On pouvait trouver mention de ces "conseils" sur le site du Centre régional d’information et de prévention du sida et pour la santé des jeunes (CRIPS) d’Ile-de-France, qui préconisait, jusqu'au 12 septembre 2022, pour se protéger d’une "agression au GHB", de "surveiller les possibles changements de sa boisson : goût salé, apparence brumeuse ou changement de couleur, quantité excessive de bulles, ou glaçons qui coulent au fond du verre".
Interrogé le 12 septembre par l’AFP sur ces mentions, le CRIPS a répondu qu’il allait "quelque peu modifier la formulation pour éviter toute généralisation susceptible de provoquer un malentendu".
Depuis le 13 septembre 2022, la page ne mentionne plus ces critères parmi ses conseils de protection.
Une soumission chimique aussi réalisée par "usage médicamenteux"
Bien que le GHB fasse partie des substances utilisées à des fins de soumission chimique, que l’Agence nationale de sécurité du médicament et des produits de santé (ANSM) définit comme "l’administration à des fins criminelles (viols, actes de pédophilie) ou délictuelles (violences volontaires, vols) de substances psychoactives à l’insu de la victime ou sous la menace", il est loin d’être le seul produit auquel recourent ces criminels.

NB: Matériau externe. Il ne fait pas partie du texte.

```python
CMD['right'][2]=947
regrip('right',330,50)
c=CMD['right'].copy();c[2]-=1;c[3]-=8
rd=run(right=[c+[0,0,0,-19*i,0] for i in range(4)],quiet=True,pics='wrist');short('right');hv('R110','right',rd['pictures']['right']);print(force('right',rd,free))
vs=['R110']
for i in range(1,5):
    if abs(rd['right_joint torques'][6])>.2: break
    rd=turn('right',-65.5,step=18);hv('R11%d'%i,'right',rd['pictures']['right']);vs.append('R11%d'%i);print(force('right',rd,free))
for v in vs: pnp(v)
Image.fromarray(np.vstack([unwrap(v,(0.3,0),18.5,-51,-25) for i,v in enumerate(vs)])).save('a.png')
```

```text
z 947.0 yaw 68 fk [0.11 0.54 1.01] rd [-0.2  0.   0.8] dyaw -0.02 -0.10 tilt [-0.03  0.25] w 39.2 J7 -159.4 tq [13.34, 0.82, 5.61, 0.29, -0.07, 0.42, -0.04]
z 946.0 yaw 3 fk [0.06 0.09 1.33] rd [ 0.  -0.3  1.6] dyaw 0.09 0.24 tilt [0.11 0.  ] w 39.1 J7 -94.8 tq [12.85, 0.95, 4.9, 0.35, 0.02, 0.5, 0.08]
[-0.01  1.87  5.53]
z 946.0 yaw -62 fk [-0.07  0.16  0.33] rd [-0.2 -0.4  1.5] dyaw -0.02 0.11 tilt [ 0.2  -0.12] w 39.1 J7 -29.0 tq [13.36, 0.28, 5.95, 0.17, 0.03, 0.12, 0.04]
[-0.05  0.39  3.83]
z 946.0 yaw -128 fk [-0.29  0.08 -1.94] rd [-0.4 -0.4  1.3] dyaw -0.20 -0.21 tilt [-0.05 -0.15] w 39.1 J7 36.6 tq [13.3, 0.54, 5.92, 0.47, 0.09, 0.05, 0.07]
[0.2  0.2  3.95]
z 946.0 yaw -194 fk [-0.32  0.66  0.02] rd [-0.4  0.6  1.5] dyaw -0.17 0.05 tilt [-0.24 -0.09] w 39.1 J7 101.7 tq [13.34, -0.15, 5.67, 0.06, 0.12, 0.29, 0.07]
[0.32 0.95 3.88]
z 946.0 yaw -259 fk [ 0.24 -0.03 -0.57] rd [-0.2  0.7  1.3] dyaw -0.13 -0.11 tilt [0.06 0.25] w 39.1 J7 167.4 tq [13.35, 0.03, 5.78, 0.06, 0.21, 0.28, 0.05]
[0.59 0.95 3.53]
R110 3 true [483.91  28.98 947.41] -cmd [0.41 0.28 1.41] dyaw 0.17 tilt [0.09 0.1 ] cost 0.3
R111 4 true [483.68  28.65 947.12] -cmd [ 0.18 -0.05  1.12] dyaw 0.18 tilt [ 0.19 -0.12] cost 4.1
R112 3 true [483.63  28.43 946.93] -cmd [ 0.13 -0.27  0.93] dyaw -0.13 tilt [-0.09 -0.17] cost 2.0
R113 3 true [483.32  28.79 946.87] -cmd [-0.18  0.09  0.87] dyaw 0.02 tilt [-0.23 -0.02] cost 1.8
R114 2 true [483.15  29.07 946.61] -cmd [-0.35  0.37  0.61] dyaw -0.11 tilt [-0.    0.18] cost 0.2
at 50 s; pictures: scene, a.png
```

"Se focaliser sur le GHB, présenté dans la culture populaire, notamment dans certaines séries, comme la drogue du violeur, qui serait un produit gluant faisant tomber les glaçons, c’est passer complètement à côté d’un grand pan de la soumission chimique, qui se fait via un usage médicamenteux, notamment par des produits hypnotiques non utilisables sous forme liquide", souligne ainsi Rachel Vigne, coordinatrice prévention à Avenir Santé, une association qui participe notamment au dispositif de prévention et de réduction des risques en milieu festif parisien, "Fêtez clairs".
D’après l’enquête de soumission chimique de 2019 réalisée par le CEIP-A de Paris, alors que la "proportion de cas de soumission chimique vraisemblable" restait "toujours basse (9% des déclarations)" avec "un profil des victimes inchangé (jeunes femmes victimes d’attouchements sexuels, enfants chimiquement battus ou sédatés dans un but d’homicide)", le "groupe des antihistaminiques" devenait pour la première fois le produit le plus utilisé parmi ces substances.